As Advent begins, can we help one another to discover the difference between ‘the life we live and the life we choose’? Advent reminds us to be alert and open to the unmistakable signs of God presence in the people we meet. God’s work began in Jesus’ ministry, and it continues in our midst and with us. We are faithful disciples not when we focus on the future and obsess about the end of the world but when we commit our lives, here and now, to the great work of God, repairing this world, shaping a new creation of beauty, grace, justice, and joy, leaning into the reign of God. Let us also wake up and reconnect to the beauty of life, the mystery of love and wonder of creation. It may enable us to reconnect to the original goodness and beauty that resides in each of us. We need to be reminded and connected to each other in a deeper way.

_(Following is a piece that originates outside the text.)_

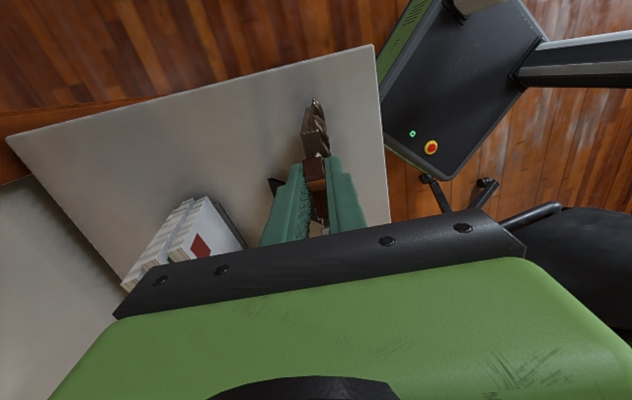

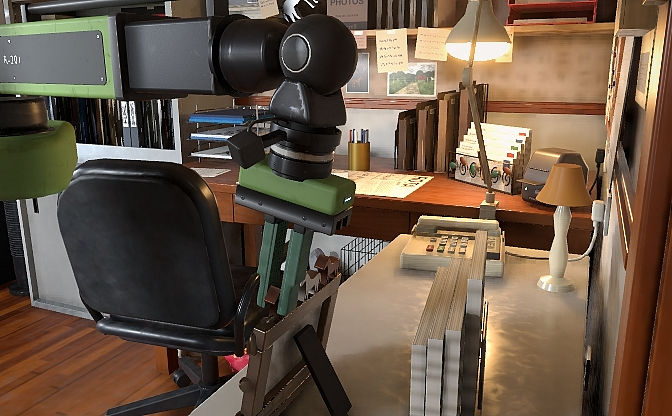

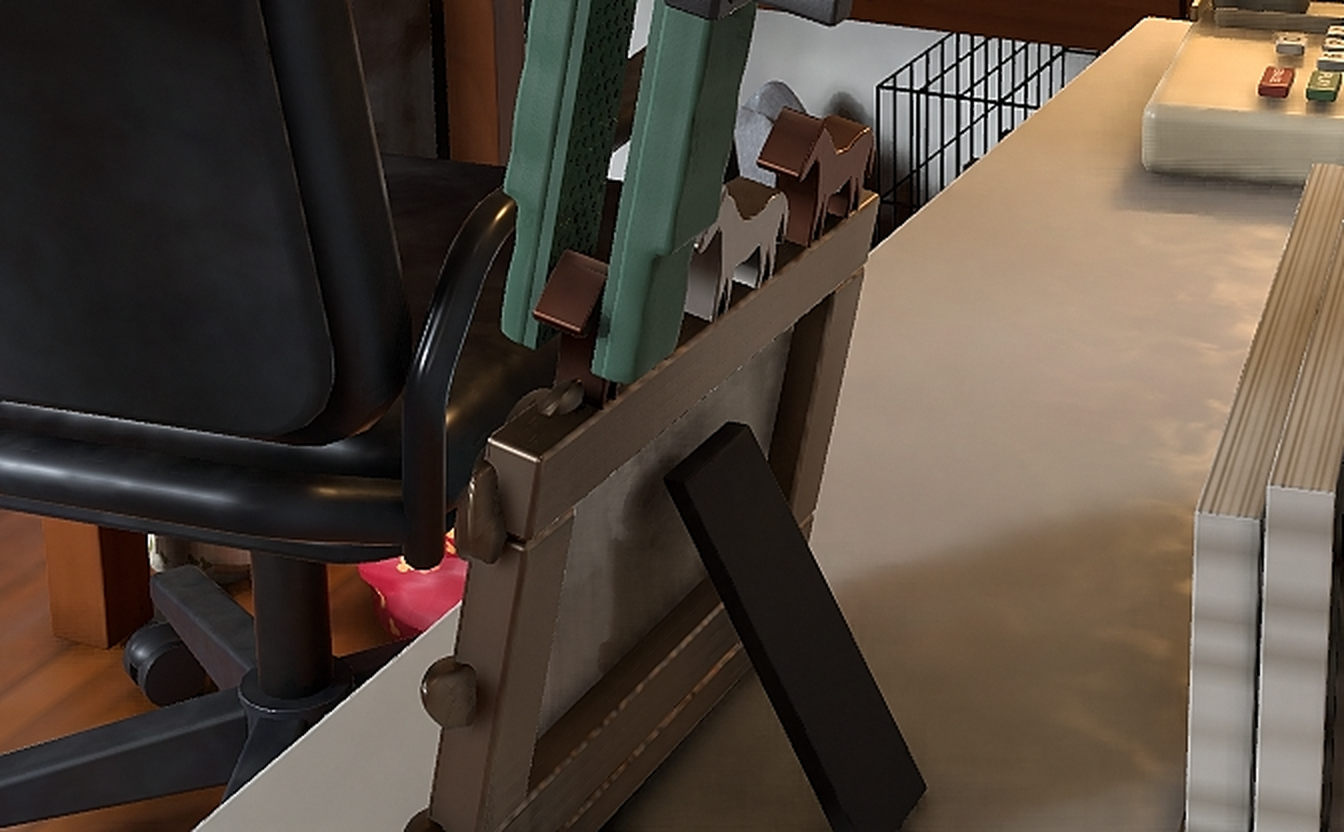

We need to awaken to hope. We need to be alert to the presence of God in unexpected places and surprising ways. We are reminded that simple presence can say more than our word and does more than our actions. May have open eyes. May we ask the God of hope to awaken us to the comings of sacred into our lives and our suffering world. The Indian poet Tagore can focus our Advent prayer and reflection in his poem ‘Silent Steps’: ‘Have you not heard his silent steps? He comes, comes, ever comes. In every moment and every age, every day and every night.’


Silent Steps

Rabindranath Tagore

Have you not heard his silent steps?

He comes, comes, ever comes.


Every moment and every hour,

every day and every night he comes, comes, ever comes.

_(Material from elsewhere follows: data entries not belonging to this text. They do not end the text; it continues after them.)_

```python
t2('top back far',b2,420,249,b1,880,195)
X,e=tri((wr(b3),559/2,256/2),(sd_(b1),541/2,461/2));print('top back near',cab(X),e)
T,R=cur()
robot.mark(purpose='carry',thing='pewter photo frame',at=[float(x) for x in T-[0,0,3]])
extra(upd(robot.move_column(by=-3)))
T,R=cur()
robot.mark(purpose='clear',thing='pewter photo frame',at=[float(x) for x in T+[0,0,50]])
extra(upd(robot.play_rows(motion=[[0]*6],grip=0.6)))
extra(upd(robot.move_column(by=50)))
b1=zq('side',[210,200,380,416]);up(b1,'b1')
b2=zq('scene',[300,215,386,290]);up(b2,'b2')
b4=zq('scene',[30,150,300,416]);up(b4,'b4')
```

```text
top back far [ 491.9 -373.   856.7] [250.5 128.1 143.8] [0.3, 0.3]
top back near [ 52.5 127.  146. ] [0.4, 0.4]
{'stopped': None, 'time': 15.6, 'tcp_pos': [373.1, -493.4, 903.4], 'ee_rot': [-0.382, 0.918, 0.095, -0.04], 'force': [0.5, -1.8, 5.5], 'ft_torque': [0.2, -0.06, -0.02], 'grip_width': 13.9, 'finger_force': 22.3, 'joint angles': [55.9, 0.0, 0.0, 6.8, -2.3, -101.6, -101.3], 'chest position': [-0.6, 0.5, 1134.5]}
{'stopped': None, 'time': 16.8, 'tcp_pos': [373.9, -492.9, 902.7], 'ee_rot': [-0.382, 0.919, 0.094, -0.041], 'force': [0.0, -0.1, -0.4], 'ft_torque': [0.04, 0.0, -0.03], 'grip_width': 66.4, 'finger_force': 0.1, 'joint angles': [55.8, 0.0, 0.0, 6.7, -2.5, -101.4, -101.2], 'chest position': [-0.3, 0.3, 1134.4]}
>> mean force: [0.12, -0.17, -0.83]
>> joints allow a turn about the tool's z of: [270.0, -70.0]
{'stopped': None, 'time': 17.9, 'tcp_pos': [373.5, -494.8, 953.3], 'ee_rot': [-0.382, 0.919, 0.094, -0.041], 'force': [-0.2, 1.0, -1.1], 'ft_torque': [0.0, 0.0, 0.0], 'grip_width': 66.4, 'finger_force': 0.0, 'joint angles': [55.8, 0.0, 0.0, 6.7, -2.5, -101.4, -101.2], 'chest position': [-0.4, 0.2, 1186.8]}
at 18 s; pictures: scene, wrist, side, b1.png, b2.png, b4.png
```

Many a song have I sung in many a mood of mind,

but all their notes have always proclaimed,

`He comes, comes, ever comes.'


In the fragrant days of sunny April through the forest path he comes,

comes, ever comes.


In the rainy gloom of July nights on the thundering chariot of clouds
he comes, comes, ever comes.


In sorrow after sorrow it is his steps that press upon my heart,

and it is the golden touch of his feet that makes my joy to shine.


An Advent Credo

It is not true that creation and the human family are doomed to destruction and loss

This is true: For God so loved the world that He gave his only begotten Son, that whoever believes in Him shall not perish but have everlasting life;

It is not true that we must accept inhumanity and discrimination, hunger and poverty, death and destruction

This is true: I have come that they may have life, and that abundantly.

It is not true that violence and hatred should have the last word, and that war and destruction rule forever

This is true: Unto us a child is born, unto us a Son is given, and the government shall be upon his shoulder, his name shall be called wonderful councilor, mighty God, the Everlasting, the Prince of peace.

It is not true that we are simply victims of the powers of evil who seek to rule the world.

This is true: To me is given authority in heaven and on earth, and lo I am with you, even until the end of the world.

It is not true that we have to wait for those who are specially gifted, who are the prophets of the Church before we can be peacemakers

This is true: I will pour out my spirit on all flesh and your sons and daughters shall prophesy, your young men shall see visions and your old men shall have dreams.

It is not true that our hopes for liberation of humankind, of justice, of human dignity of peace are not meant for this earth and for this history -

This is true: The hour comes, and it is now, that the true worshipers shall worship God in spirit and in truth.

Fr Daniel Berrigan, sj, Jesuit, peace activist, poet (1921-2016)

From Testimony: The Word Made Flesh, by Daniel Berrigan, S.J. Orbis Books, 2004.